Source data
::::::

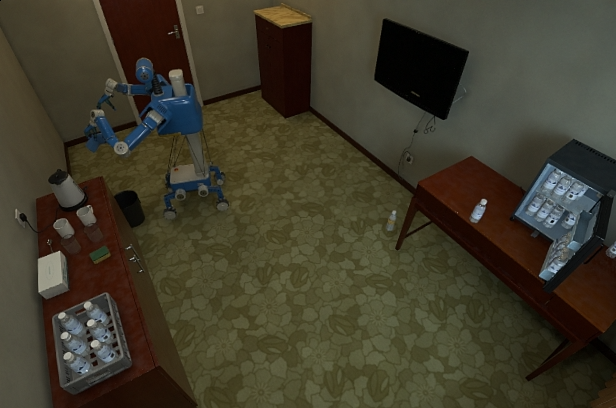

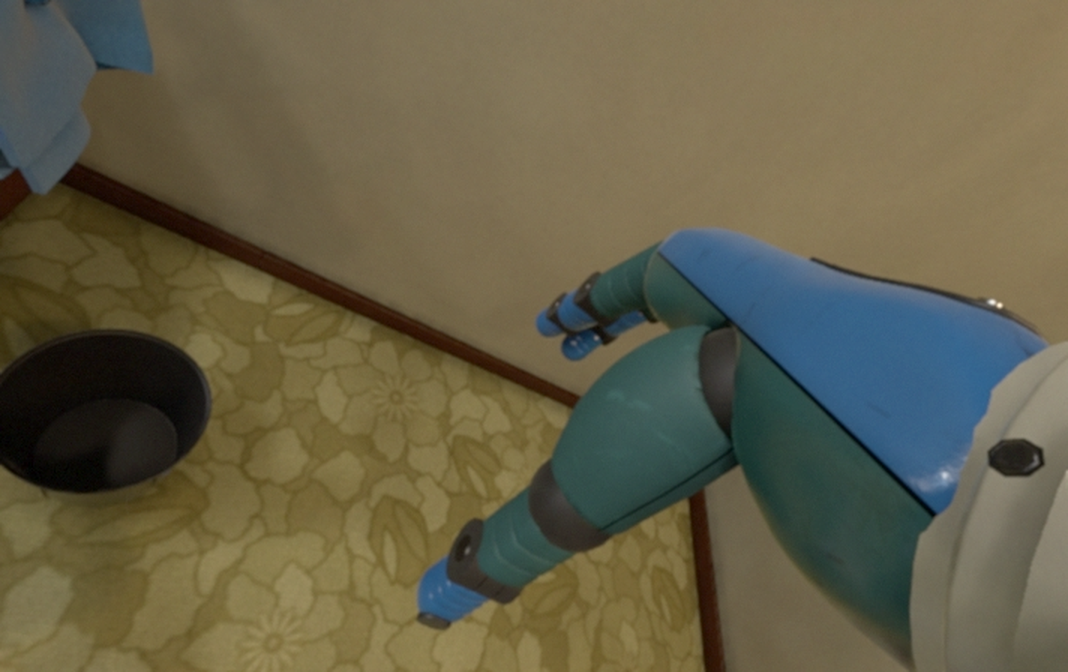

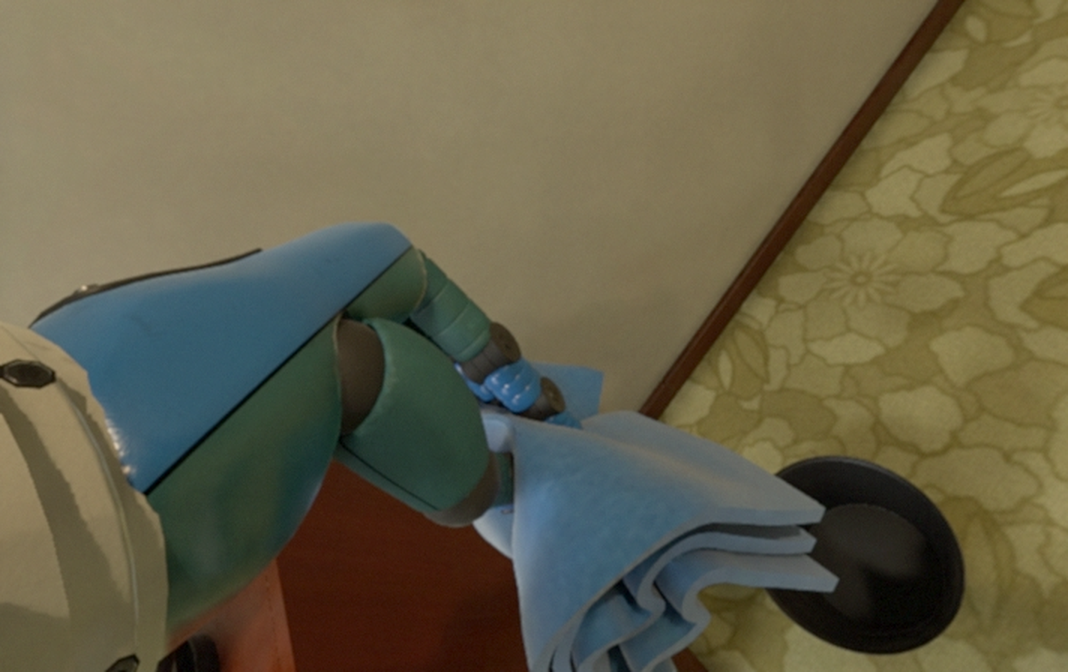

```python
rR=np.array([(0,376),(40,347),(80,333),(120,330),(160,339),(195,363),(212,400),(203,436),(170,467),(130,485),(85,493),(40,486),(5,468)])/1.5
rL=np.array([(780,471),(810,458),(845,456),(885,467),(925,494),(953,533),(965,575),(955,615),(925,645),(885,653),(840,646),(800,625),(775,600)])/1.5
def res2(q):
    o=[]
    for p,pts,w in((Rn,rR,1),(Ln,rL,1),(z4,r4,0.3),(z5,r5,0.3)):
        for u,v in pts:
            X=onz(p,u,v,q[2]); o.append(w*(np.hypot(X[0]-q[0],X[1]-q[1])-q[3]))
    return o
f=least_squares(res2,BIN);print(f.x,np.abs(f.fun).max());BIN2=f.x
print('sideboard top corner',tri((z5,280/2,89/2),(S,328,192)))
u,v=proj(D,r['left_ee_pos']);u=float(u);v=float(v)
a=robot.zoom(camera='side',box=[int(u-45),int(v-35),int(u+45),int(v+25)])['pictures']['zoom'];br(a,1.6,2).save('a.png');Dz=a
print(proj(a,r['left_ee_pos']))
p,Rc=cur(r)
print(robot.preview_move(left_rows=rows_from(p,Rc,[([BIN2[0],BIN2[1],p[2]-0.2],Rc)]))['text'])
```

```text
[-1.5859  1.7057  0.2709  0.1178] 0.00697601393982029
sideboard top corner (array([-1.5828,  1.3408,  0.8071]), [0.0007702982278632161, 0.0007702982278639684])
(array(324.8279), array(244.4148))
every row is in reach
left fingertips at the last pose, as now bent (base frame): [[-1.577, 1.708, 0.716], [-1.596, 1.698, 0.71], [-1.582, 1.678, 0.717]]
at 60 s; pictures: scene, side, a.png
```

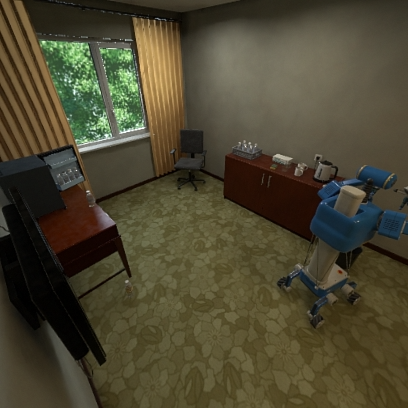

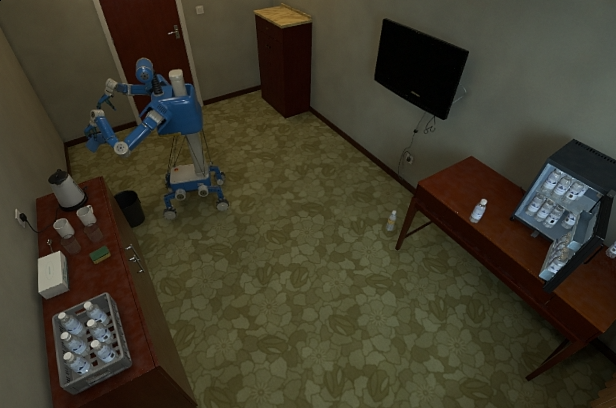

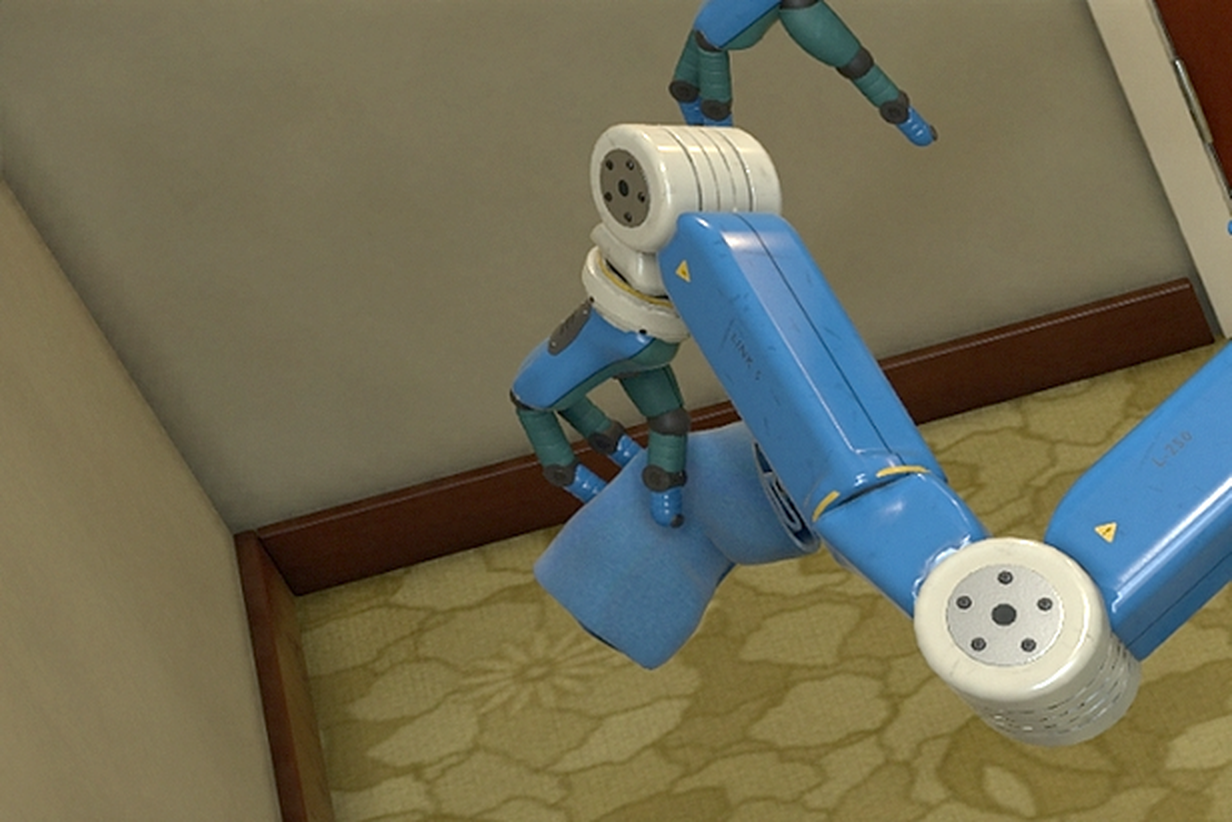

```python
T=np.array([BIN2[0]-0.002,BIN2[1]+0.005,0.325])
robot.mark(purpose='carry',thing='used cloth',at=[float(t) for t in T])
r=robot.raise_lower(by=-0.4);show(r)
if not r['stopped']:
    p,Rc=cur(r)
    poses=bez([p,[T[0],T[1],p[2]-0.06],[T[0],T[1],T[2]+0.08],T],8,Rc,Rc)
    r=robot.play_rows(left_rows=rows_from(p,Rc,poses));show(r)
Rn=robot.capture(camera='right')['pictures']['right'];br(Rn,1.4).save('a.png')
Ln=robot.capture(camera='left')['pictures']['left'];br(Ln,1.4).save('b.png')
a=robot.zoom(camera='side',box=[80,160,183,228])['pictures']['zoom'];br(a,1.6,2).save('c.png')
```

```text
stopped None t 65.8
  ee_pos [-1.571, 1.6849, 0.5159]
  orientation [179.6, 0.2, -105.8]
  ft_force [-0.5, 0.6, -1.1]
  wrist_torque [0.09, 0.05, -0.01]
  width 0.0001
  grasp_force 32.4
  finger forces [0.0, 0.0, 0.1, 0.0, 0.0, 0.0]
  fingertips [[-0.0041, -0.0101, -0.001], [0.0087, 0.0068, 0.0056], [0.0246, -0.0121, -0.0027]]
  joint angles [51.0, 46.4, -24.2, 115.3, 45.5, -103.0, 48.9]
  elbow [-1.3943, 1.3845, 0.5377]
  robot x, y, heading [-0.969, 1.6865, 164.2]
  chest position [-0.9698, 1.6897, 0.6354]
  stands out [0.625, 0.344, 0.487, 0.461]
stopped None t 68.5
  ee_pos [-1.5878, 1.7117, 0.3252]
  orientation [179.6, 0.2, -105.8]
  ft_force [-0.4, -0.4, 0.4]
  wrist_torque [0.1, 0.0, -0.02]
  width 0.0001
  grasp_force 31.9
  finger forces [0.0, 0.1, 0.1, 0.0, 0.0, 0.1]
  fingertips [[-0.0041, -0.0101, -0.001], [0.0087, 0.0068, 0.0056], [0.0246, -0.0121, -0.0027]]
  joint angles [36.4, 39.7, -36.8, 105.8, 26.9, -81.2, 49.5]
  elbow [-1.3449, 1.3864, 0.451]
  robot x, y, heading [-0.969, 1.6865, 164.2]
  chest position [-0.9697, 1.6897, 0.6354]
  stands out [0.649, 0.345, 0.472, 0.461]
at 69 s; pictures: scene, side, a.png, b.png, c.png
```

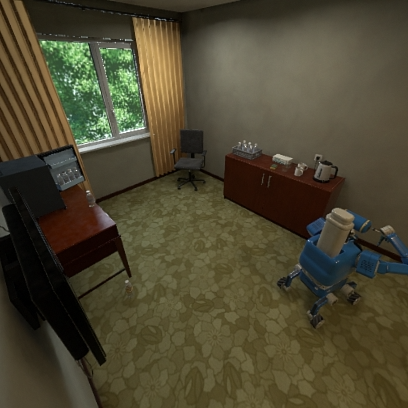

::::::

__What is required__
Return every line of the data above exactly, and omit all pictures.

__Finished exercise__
```python
rR=np.array([(0,376),(40,347),(80,333),(120,330),(160,339),(195,363),(212,400),(203,436),(170,467),(130,485),(85,493),(40,486),(5,468)])/1.5
rL=np.array([(780,471),(810,458),(845,456),(885,467),(925,494),(953,533),(965,575),(955,615),(925,645),(885,653),(840,646),(800,625),(775,600)])/1.5
def res2(q):
    o=[]
    for p,pts,w in((Rn,rR,1),(Ln,rL,1),(z4,r4,0.3),(z5,r5,0.3)):
        for u,v in pts:
            X=onz(p,u,v,q[2]); o.append(w*(np.hypot(X[0]-q[0],X[1]-q[1])-q[3]))
    return o
f=least_squares(res2,BIN);print(f.x,np.abs(f.fun).max());BIN2=f.x
print('sideboard top corner',tri((z5,280/2,89/2),(S,328,192)))
u,v=proj(D,r['left_ee_pos']);u=float(u);v=float(v)
a=robot.zoom(camera='side',box=[int(u-45),int(v-35),int(u+45),int(v+25)])['pictures']['zoom'];br(a,1.6,2).save('a.png');Dz=a
print(proj(a,r['left_ee_pos']))
p,Rc=cur(r)
print(robot.preview_move(left_rows=rows_from(p,Rc,[([BIN2[0],BIN2[1],p[2]-0.2],Rc)]))['text'])
```

```text
[-1.5859  1.7057  0.2709  0.1178] 0.00697601393982029
sideboard top corner (array([-1.5828,  1.3408,  0.8071]), [0.0007702982278632161, 0.0007702982278639684])
(array(324.8279), array(244.4148))
every row is in reach
left fingertips at the last pose, as now bent (base frame): [[-1.577, 1.708, 0.716], [-1.596, 1.698, 0.71], [-1.582, 1.678, 0.717]]
at 60 s; pictures: scene, side, a.png
```




```python
T=np.array([BIN2[0]-0.002,BIN2[1]+0.005,0.325])
robot.mark(purpose='carry',thing='used cloth',at=[float(t) for t in T])
r=robot.raise_lower(by=-0.4);show(r)
if not r['stopped']:
    p,Rc=cur(r)
    poses=bez([p,[T[0],T[1],p[2]-0.06],[T[0],T[1],T[2]+0.08],T],8,Rc,Rc)
    r=robot.play_rows(left_rows=rows_from(p,Rc,poses));show(r)
Rn=robot.capture(camera='right')['pictures']['right'];br(Rn,1.4).save('a.png')
Ln=robot.capture(camera='left')['pictures']['left'];br(Ln,1.4).save('b.png')
a=robot.zoom(camera='side',box=[80,160,183,228])['pictures']['zoom'];br(a,1.6,2).save('c.png')
```

```text
stopped None t 65.8
  ee_pos [-1.571, 1.6849, 0.5159]
  orientation [179.6, 0.2, -105.8]
  ft_force [-0.5, 0.6, -1.1]
  wrist_torque [0.09, 0.05, -0.01]
  width 0.0001
  grasp_force 32.4
  finger forces [0.0, 0.0, 0.1, 0.0, 0.0, 0.0]
  fingertips [[-0.0041, -0.0101, -0.001], [0.0087, 0.0068, 0.0056], [0.0246, -0.0121, -0.0027]]
  joint angles [51.0, 46.4, -24.2, 115.3, 45.5, -103.0, 48.9]
  elbow [-1.3943, 1.3845, 0.5377]
  robot x, y, heading [-0.969, 1.6865, 164.2]
  chest position [-0.9698, 1.6897, 0.6354]
  stands out [0.625, 0.344, 0.487, 0.461]
stopped None t 68.5
  ee_pos [-1.5878, 1.7117, 0.3252]
  orientation [179.6, 0.2, -105.8]
  ft_force [-0.4, -0.4, 0.4]
  wrist_torque [0.1, 0.0, -0.02]
  width 0.0001
  grasp_force 31.9
  finger forces [0.0, 0.1, 0.1, 0.0, 0.0, 0.1]
  fingertips [[-0.0041, -0.0101, -0.001], [0.0087, 0.0068, 0.0056], [0.0246, -0.0121, -0.0027]]
  joint angles [36.4, 39.7, -36.8, 105.8, 26.9, -81.2, 49.5]
  elbow [-1.3449, 1.3864, 0.451]
  robot x, y, heading [-0.969, 1.6865, 164.2]
  chest position [-0.9697, 1.6897, 0.6354]
  stands out [0.649, 0.345, 0.472, 0.461]
at 69 s; pictures: scene, side, a.png, b.png, c.png
```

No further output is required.